|Campaign||I Am Peter Werth|
|Business Sector||Subscribers Only|
The campaign, which will consist of TV ads, sponsorship idents, radio, print and retail, launched on 1st September 2016 in the UK, and is due to then subsequently roll out across Europe. The campaign is designed to rekindle the quirky spirit and idiosyncrasy that is at the heart of the brand by poking affectionate fun at the spirituality and wellness platitudes we all too easily buy into with ‘health’ products from the Far East. Asking ‘where does Yakult come from’, portraying the brand’s home as a world of oriental mystery that panders to all the usual suspects, delivered with the over-saturated, painted-backdrop, widescreen beauty of old school movies. A world then punctured with reality: no, Yakult was invented by Japanese scientists in a lab. It’s science, not magic. A little bottle of science, in fact.

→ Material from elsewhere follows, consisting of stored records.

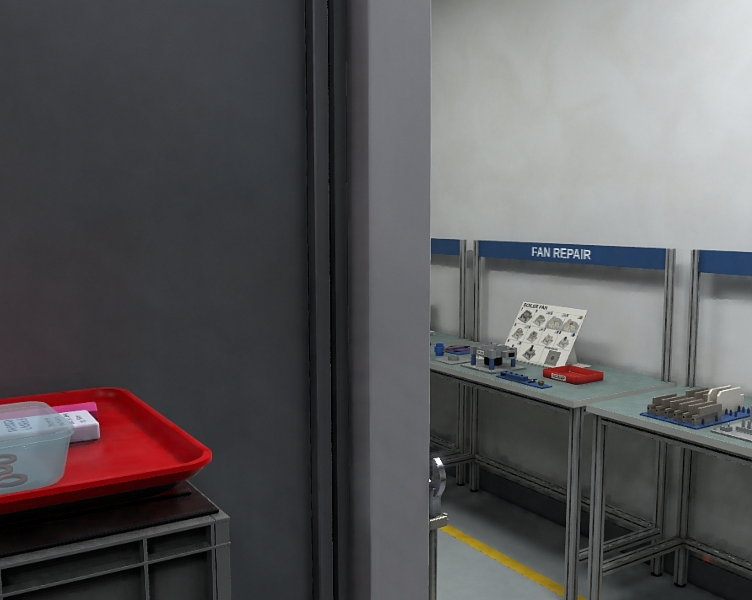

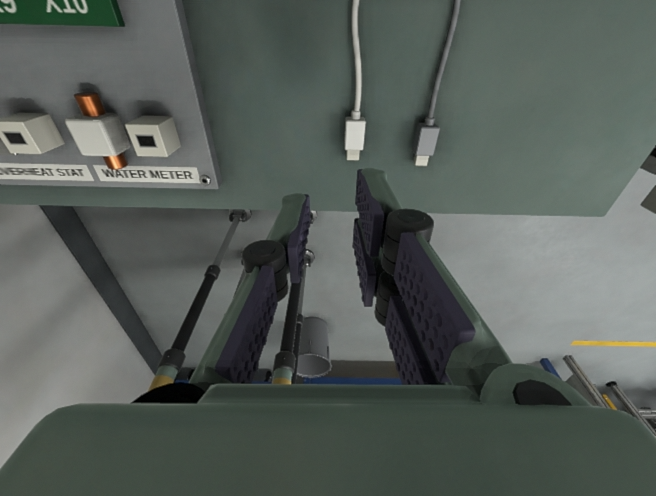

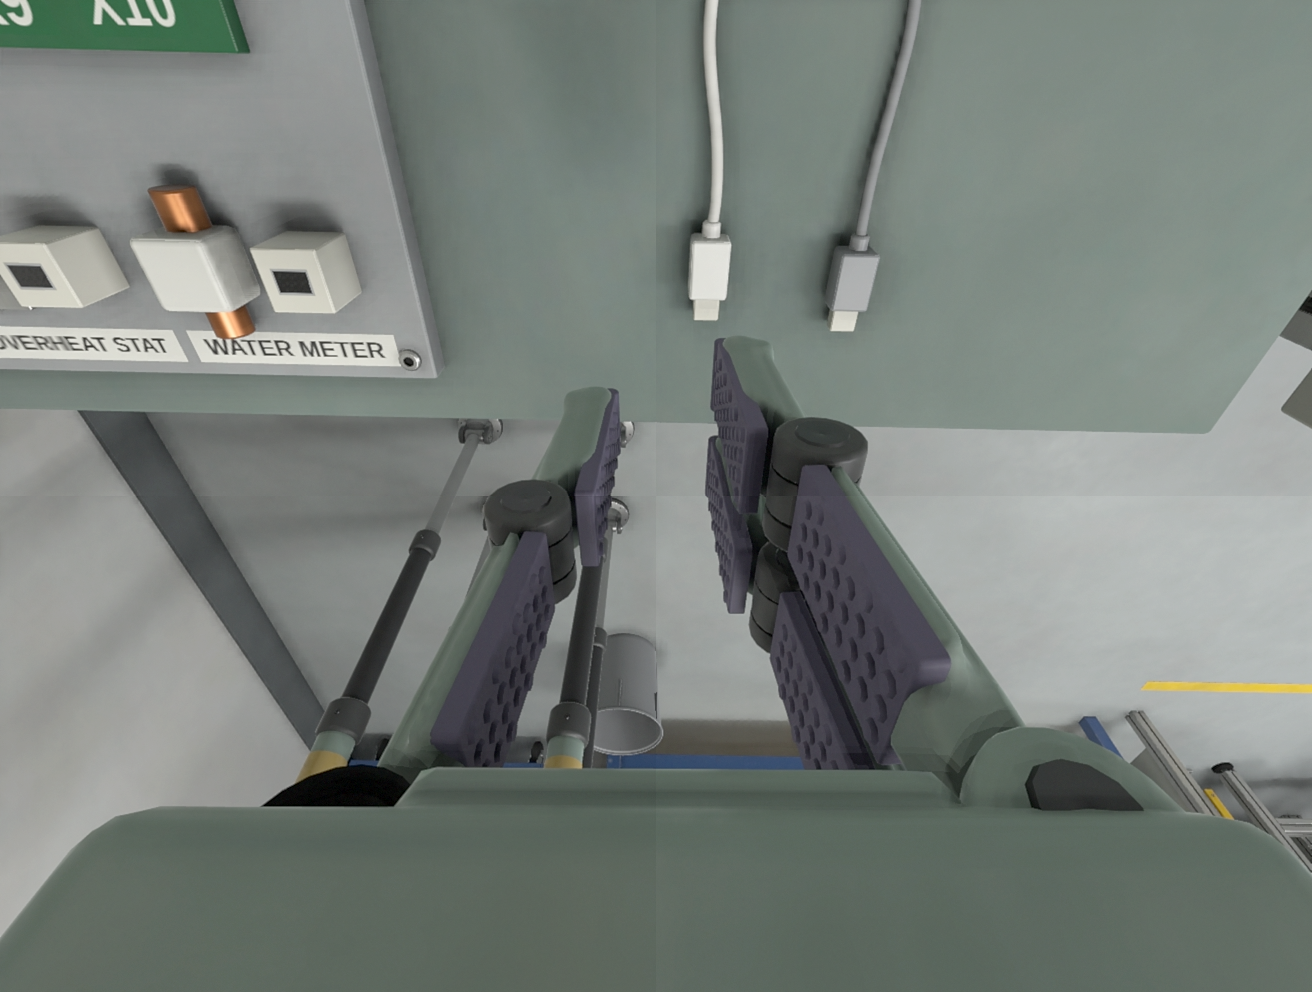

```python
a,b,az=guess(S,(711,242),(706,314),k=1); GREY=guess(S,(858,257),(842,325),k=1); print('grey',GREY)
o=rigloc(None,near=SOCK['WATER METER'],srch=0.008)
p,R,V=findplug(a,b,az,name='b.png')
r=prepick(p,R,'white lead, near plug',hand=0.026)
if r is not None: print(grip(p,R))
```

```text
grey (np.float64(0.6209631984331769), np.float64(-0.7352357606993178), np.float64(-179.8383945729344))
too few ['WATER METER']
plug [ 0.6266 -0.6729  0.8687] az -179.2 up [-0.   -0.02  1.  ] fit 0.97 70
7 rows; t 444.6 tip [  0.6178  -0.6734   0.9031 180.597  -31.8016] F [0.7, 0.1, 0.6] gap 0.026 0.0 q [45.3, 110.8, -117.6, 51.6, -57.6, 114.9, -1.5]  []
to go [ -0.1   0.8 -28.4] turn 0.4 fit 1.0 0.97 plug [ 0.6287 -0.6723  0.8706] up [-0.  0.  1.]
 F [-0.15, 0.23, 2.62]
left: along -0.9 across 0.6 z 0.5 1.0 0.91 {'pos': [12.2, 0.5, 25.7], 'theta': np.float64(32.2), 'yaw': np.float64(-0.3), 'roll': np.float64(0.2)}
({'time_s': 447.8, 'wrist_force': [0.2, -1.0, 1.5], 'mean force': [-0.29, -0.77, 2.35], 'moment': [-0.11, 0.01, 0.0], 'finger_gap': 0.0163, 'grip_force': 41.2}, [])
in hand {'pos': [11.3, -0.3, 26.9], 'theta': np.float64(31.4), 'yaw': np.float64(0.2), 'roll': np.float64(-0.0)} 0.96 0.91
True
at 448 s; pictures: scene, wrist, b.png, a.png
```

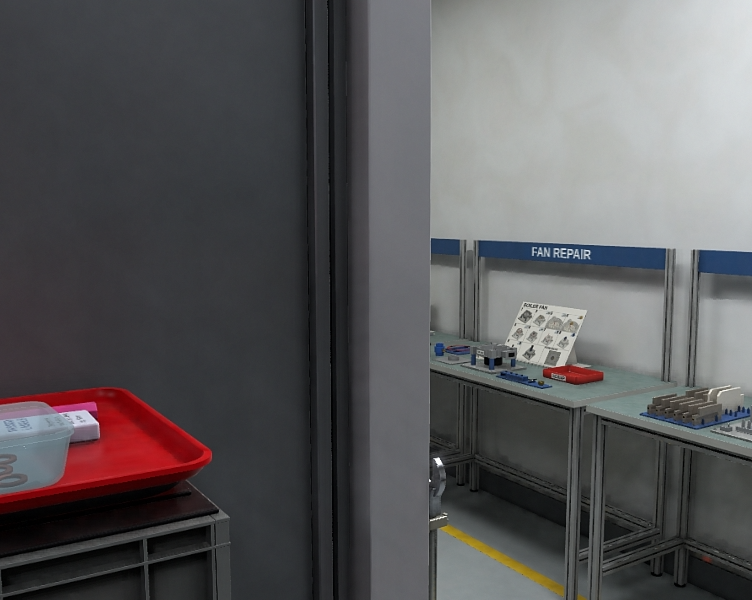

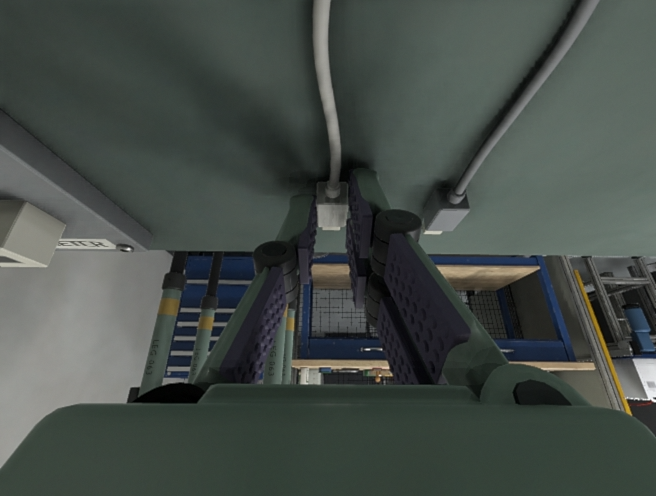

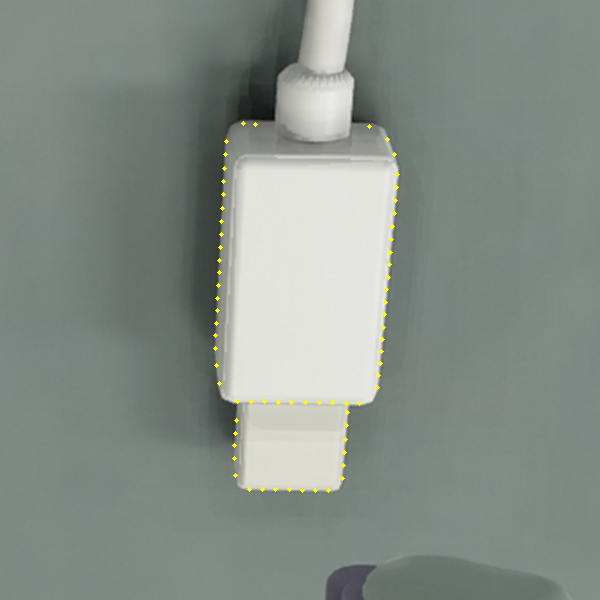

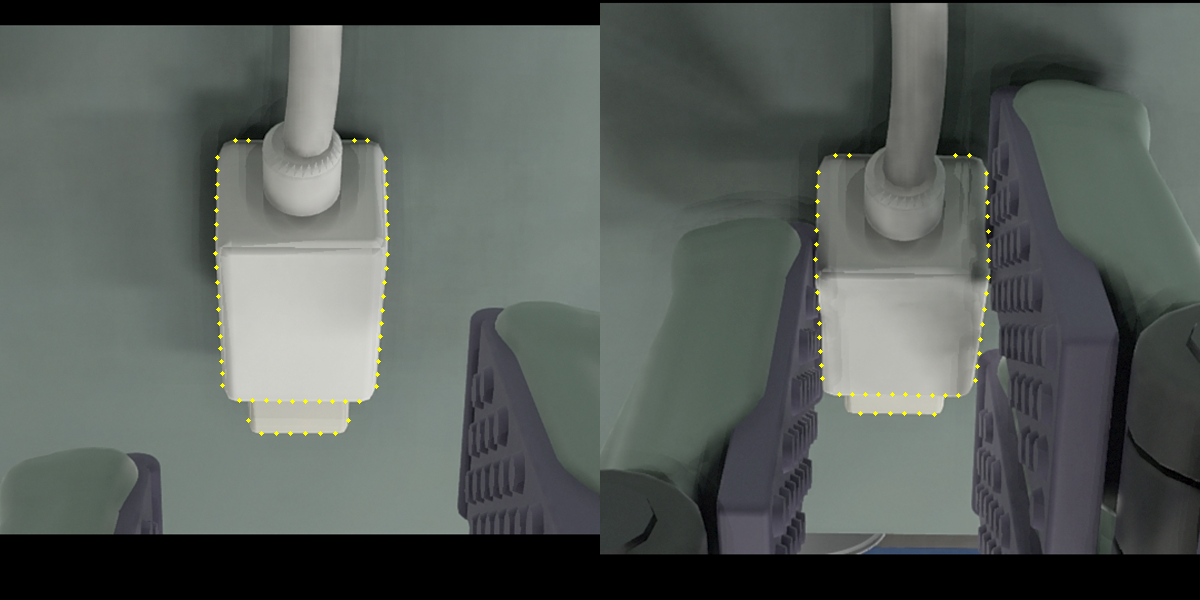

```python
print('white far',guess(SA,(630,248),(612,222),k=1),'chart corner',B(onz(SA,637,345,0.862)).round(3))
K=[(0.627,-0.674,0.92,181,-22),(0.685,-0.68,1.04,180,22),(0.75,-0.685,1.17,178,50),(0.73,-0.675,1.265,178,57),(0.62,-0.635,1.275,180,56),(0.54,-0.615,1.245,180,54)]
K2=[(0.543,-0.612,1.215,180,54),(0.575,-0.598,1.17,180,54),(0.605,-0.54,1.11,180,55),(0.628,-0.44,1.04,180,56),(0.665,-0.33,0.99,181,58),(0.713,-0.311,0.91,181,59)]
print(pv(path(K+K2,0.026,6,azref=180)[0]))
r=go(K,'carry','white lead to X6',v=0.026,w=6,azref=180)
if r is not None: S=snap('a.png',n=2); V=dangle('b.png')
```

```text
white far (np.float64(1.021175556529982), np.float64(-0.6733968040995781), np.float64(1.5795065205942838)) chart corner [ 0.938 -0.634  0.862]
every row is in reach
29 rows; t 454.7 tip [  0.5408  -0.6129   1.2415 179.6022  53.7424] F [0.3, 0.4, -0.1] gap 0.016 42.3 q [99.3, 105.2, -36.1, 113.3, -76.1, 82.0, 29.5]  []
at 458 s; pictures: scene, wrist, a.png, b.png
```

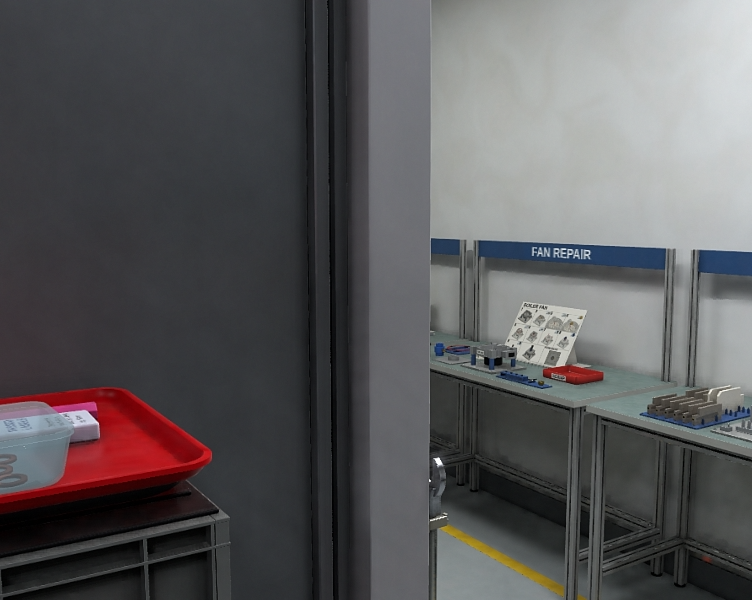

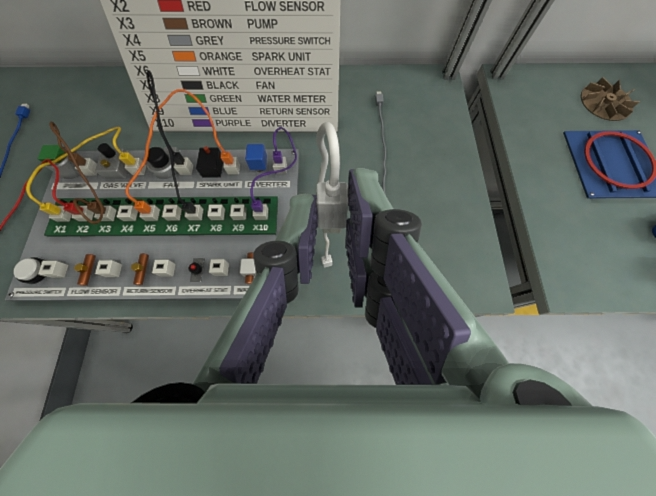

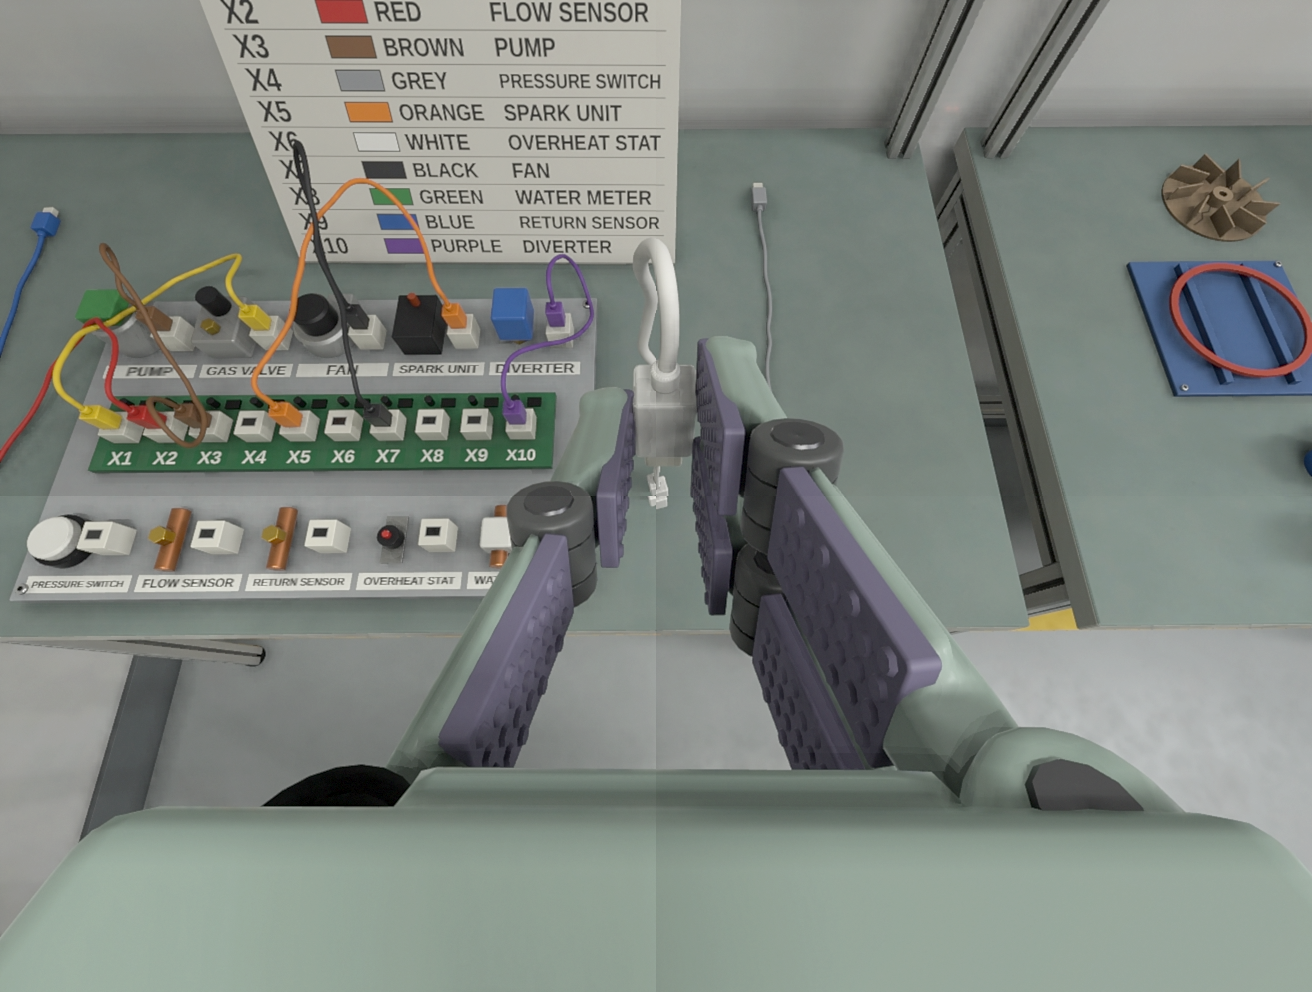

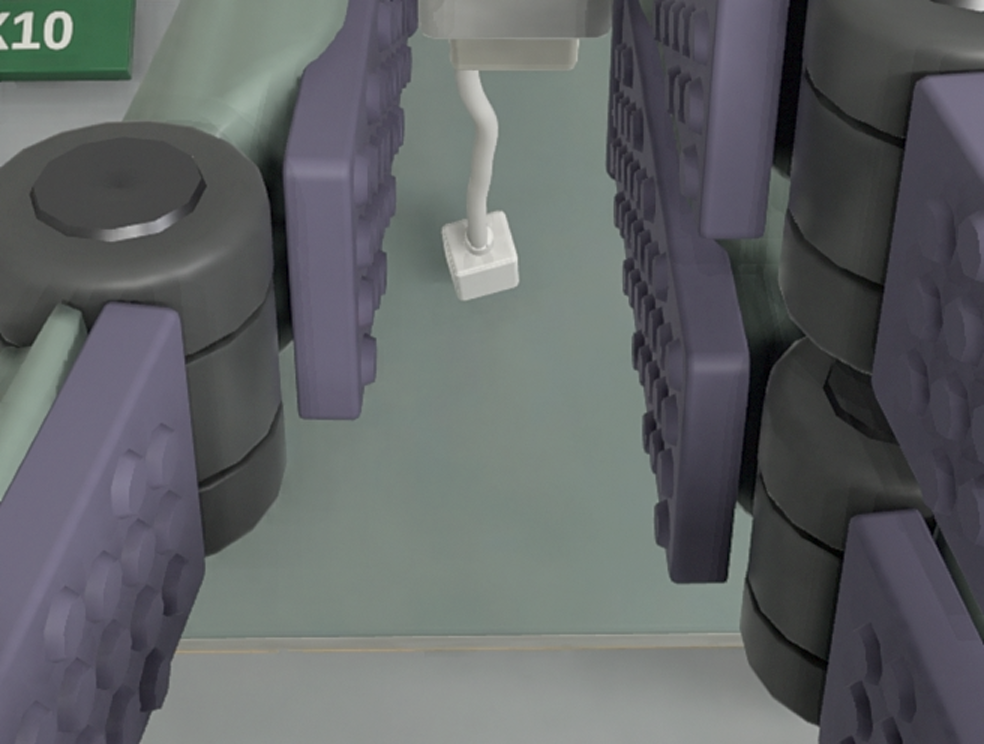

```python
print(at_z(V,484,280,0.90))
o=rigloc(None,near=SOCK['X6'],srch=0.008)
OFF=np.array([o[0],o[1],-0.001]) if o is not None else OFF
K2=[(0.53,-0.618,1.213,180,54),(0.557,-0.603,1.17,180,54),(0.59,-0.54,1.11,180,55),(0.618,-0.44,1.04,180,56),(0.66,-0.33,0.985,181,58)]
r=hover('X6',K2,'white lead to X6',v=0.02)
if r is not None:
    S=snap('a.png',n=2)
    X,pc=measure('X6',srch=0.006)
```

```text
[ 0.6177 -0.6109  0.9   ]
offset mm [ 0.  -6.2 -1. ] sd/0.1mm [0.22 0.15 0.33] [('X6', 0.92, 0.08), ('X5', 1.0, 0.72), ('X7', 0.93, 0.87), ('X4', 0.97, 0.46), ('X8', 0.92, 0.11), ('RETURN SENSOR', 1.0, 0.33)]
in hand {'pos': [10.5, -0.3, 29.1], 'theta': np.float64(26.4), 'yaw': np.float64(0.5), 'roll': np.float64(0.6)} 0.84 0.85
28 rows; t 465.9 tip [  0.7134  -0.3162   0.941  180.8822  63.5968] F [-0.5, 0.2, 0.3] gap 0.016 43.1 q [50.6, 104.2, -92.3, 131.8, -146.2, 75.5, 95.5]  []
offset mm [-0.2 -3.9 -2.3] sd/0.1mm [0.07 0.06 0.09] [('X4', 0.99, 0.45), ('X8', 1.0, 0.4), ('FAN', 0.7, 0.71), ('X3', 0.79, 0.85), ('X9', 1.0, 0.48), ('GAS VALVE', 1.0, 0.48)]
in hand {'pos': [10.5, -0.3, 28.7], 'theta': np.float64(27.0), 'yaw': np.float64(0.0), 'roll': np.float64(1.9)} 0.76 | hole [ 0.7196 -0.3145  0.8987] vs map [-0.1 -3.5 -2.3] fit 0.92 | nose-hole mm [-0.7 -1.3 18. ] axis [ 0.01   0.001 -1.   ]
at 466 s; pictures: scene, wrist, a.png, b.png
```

Yakult first appeared on UK supermarket shelves back in 1996, simultaneously inventing two new markets: probiotics and dairy drinks. The brand built its early success on the compelling benefit of ‘friendly bacteria’, an iconic, instantly recognisable bottle and an idiosyncratic, un-marketed approach stemming from a background in ‘science’ rather than ‘consumer marketing’.
Unfortunately, a lot can change in 20 years. In a similar way to many trailblazers, Yakult now finds itself squeezed between multiple pressures across Europe, but particularly in the UK, which are impacting on its business performance and future potential.
Where first movers lead, others soon follow. The market for ‘functional’ yoghurts, and in parallel, milkshakes, has exploded over the last 10 years with a proliferation of products that have introduced clutter and confusion to the market. More specifically, powerful, marketing-led businesses like Danone have used their muscle to dominate in store, driving growth of Actimel (and Activia) through flavour extension, price promotion, broad-brush, if generic ‘lifestyle’ positioning, and heavy advertising investment.
After its early noughties advertising heyday, Yakult continued to stay true to its philosophy, and work on educating the public about the importance of maintaining good gut health and the benefits of its unique bacteria, rather than promote through traditional mechanics employed by competitors. The importance Yakult placed on its bacteria and science credentials is seen in its reluctance to extend the brand. Yakult only added a reduced sugar version to its standard product in 2004, which is still only available in its ‘original’ flavour, leaving the brand much less visible at fixture and lacking salience with consumers.
Although Yakult is still seen as the credible choice in the market, this streamlined range, combined with increased number of competitors and a general trend towards generic ‘health foods’, has left Yakult in a common position across its main markets. It retains a core of loyal (older) buyers, and remains a profitable business, but one that is considerably smaller than Actimel, which, in the hard-nosed world of grocery retail, is always a precarious place to find oneself.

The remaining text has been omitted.